Category: words and shit


  • I will not flinch.

    Not from the ache in my bones
    nor the heaviness that gathers in the folds of my spirit.
    This pain—raw, holy, and uninvited—
    has set up camp in the hollows of my ribcage,
    and I have made it tea.

    I will not cast it out.
    I will sit with it, name it,
    trace its origins like constellations
    stitched across the firmament of my becoming.
    I will not beg for numbness.
    Let it throb. Let it throb like a warning drum,
    a sacred rhythm that means: I am still here.

    I will press my lips to the fire
    and drink it slow.
    Not because I am unbroken,
    but because I am willing to be broken beautifully.

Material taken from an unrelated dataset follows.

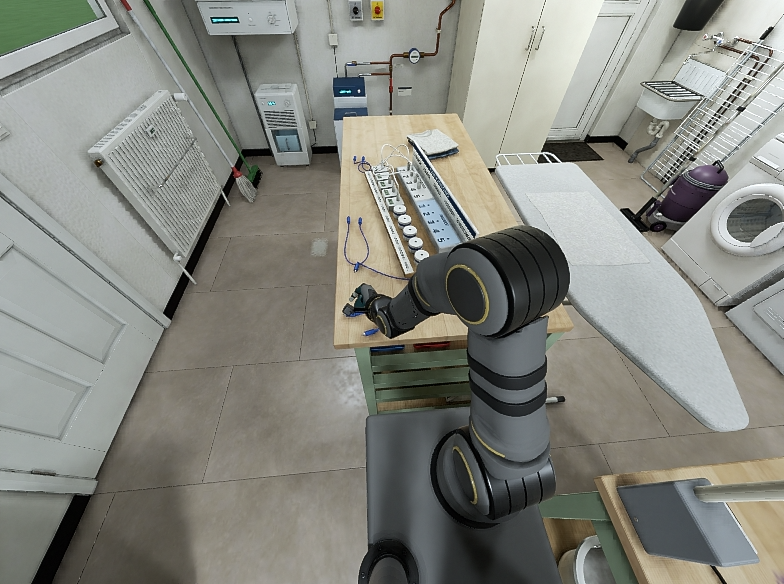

    I will feed this flame with the letters I never sent,
    with the nights I cried into my own hands,
    with the echoes of voices that told me I’d never rise.
    I will burn what tried to bury me.
    I will turn grief into gasoline.

    And when I walk,
    the earth will remember me not as a man
    who suffered quietly,
    but as one who lit his pain
    like a lantern
    and kept walking into the dark—
    glowing.

  • I walk with a furnace under my ribs.
    A red beast pacing behind my teeth.
    Sheer voltage in my palms,
    heat in my hips,
    lightning nesting at the base of my spine—
    and still, I do not touch.

    My body is a hymn of hunger.
    Not just wanting, but roaring.
    A lion made of lust, pacing the cage
    with velvet paws and blood memory.

    I see skin and hear psalms.
    I smell sweat and taste scripture.
    The ache is constant,
    like waves against a dam
    that I refuse to let break.

    Not because I’m holy—
    but because I’m healing.
    Because I am tired
    of giving away thunder
    to people who only wanted the storm.

    I want to be a lover who knows his own name
    when the clothes come off.
    I want to stay whole,
    even when I open.

    So I let the fire burn inside me
    and make art from the smoke.
    I turn my wanting into poetry,
    my ache into prayer,
    my restraint into power.

    Not untouched—
    but untamed and unspent.
    Not numb—
    but sovereign.
    Not lonely—
    but lit.

    They say men like me are dangerous.
    That we must be broken or bled.
    But I am not starving.
    I am fasting.

    And in that difference,
    there is revolution.

  • There is incense in the walls.
    Sandalwood and salt.
    It clings to the air like memory—
    burned slow,
    never fully leaving.

    I used to wake to bells in my chest,
    a rhythm that knew sunrise
    before the sky did.
    Now I rise only
    because gravity insists.
    No melody.
    Just the dull tug of skin on soul.

    She—
    or whatever wore light so easily—
    left me a silence so loud
    it bruises the birdsong.
    Even the robins hesitate
    at my windowsill now,
    uncertain if my hunger
    is for seed
    or resurrection.

    I walked into a church the other day,
    but the pews had teeth,
    and the stained glass wept red.
    I whispered a name I wasn’t supposed to say.
    Not in this world.
    Not anymore.
    The altar cracked a little.
    The candle gave up.

    There was a crash once—
    not metal, not tire,
    but spirit tearing fabric,
    like linen at a funeral.
    Illinois took something holy from me.
    A flame that hummed in my ribcage.
    Now there’s just a cavern
    where offerings used to go.

    At night I dream of a humming—
    not electrical,
    but celestial.
    A tune braided in gold and marigold,
    calling me to remember
    what I must forget.

    I still bless the soil.
    But the basil wilts with no reason,
    and the moon forgets where my house is.
    I light candles,
    but they curl away from the match,
    like even fire is tired of pretending.

    I am not bitter.
    Bitterness requires hope spoiled.
    I am beyond the spoil.
    I am bone without marrow,
    a psalm missing its last line,
    a prayer left in the throat
    of a man who once glowed.

    There was a voice—
    gentle, sacred—
    that used to call me something
    only God could translate.
    Now the heavens are silent.
    Or I am deaf.
    Either way,
    the light in me
    has gone.

    And I am still here.
    Ash in my lungs.
    Honey on my hands.
    No idea why.

  • I used to leave a porch light on,
    just in case the night forgot its way.
    But now I sleep in pitch,
    no beacon, no welcome.
    Only the hum of streetlamps
    flickering like old grief.

    She—
    or it, or whatever haunts my ribs now—
    used to laugh like wind through chimes,
    filling the silence between prayers
    I never said out loud.
    Now the wind just breaks windows
    and whispers cruel things through the cracks.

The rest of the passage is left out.